For $0−1−0−2−0−3$, there are $6$ different states, and thus it acts as a mod−6, counter So, 3 FF's are suffice. In another approach it is said that $2$ bits are used to distinguish three $0$′s and $2$ for $1,2,3$. So number of FF's required =2+2=4
Similar is the case in $0−0−1−1−2−2−3−3−0−0$, one approach says setting clock such that output of FF will be sampled at twice the input frequency makes me think 2 FF's would suffice. But on the other-hand using 2 FF's for $1,2,3,4 $ and 1 FF for identifying which 1 out of two 1′s makes me think $3$ is also right.

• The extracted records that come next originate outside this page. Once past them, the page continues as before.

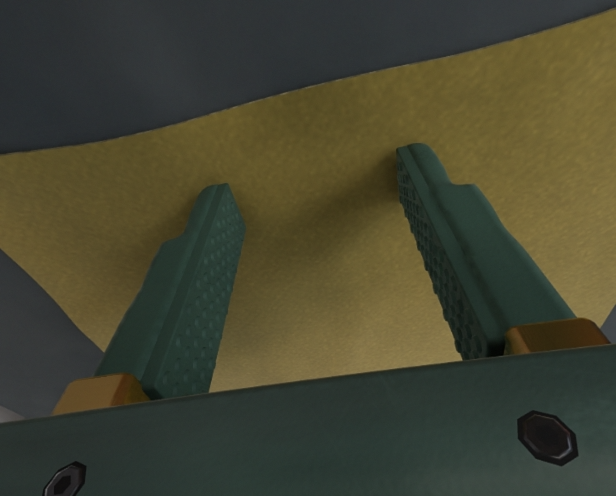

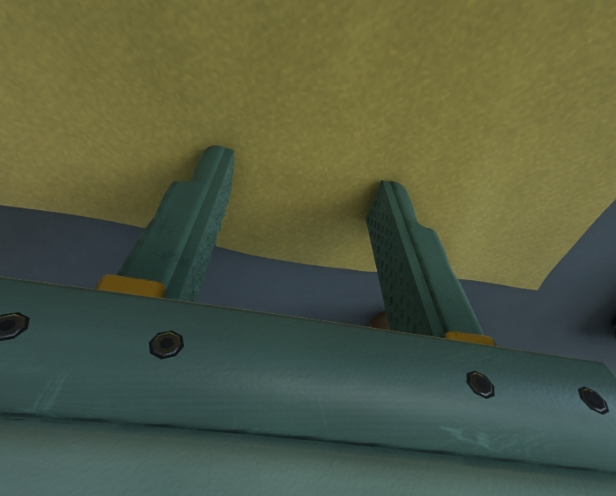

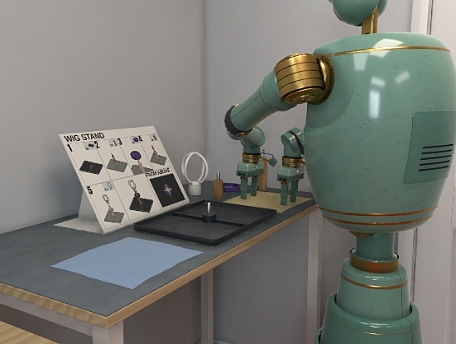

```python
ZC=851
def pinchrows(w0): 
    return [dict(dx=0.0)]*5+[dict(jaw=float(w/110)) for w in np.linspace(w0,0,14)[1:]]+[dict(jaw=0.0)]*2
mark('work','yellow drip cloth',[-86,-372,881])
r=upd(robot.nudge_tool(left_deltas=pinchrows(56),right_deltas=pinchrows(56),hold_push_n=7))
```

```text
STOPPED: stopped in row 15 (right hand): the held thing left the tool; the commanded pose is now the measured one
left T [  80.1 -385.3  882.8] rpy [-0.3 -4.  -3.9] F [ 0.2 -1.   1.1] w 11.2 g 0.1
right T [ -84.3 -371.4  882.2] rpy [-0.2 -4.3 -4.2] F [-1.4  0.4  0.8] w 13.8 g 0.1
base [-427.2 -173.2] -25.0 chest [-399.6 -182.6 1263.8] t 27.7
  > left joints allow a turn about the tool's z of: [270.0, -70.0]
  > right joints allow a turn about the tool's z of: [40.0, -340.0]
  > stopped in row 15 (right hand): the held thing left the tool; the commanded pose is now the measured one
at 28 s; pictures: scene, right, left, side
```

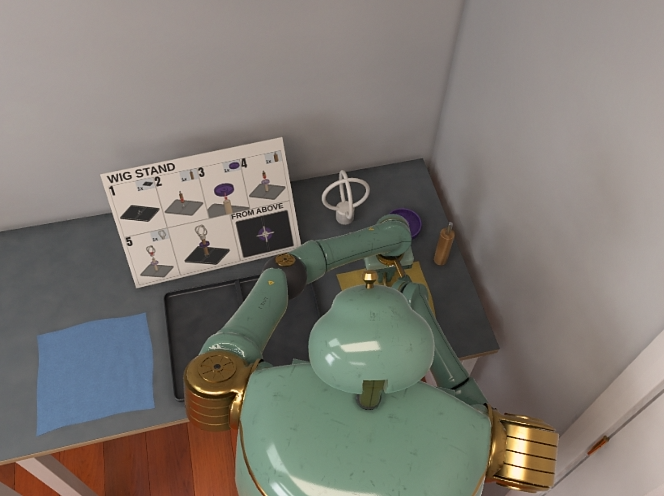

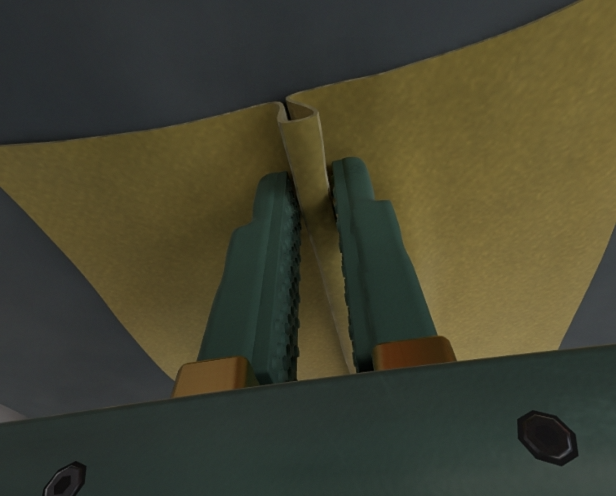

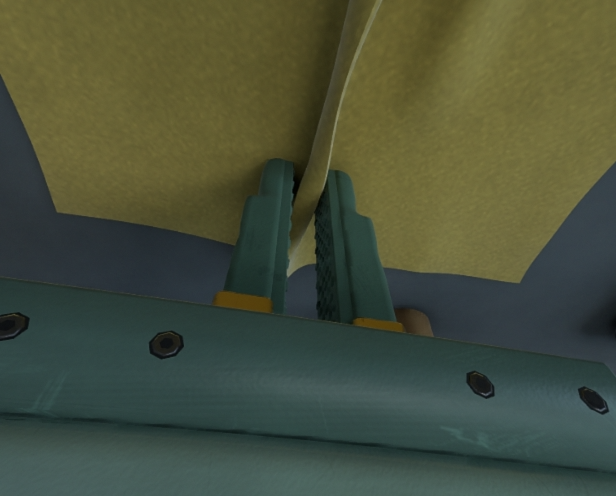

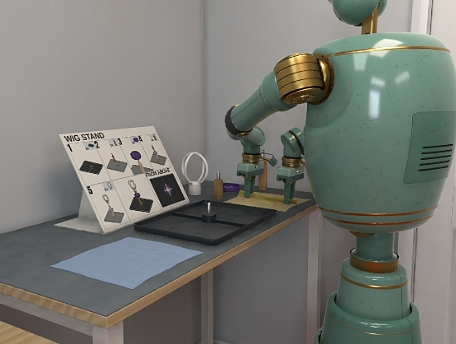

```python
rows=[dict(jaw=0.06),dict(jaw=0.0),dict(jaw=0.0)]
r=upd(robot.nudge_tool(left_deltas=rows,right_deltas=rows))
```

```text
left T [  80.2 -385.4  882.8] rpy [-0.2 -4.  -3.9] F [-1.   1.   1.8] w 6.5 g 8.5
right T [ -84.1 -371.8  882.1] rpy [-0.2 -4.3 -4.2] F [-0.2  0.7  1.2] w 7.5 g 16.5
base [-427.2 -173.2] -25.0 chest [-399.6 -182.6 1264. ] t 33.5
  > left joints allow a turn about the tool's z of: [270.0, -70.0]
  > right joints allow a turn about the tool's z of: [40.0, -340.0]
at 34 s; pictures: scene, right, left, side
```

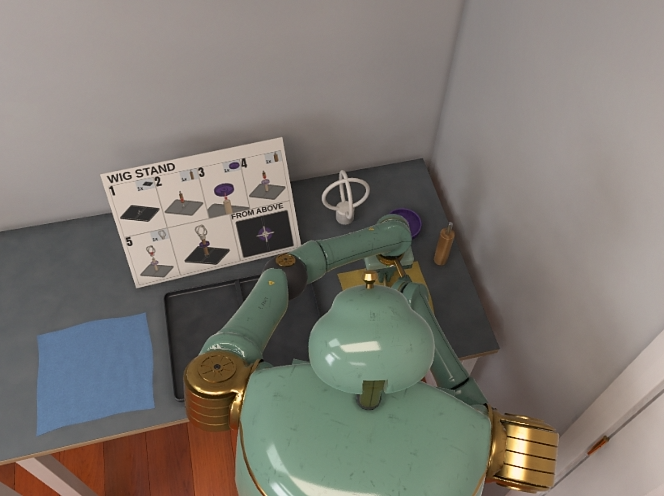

So, I want to be sure in answering these type of questions as they have been asked in recent past [GATE][3] Exams.Please tell the general approach to solve these type of questions also please comment about minimum number of JK FF's required for following counting sequence so that i will be able to work out myself using the technique provided by you and evaluate my understanding.
- $0−0−0−1−1−2−2−3−3−...$
- $0−1−0−2−0−2−0−3−0−2−...$
- $1−2−3−0−0−1−0−2−2−...$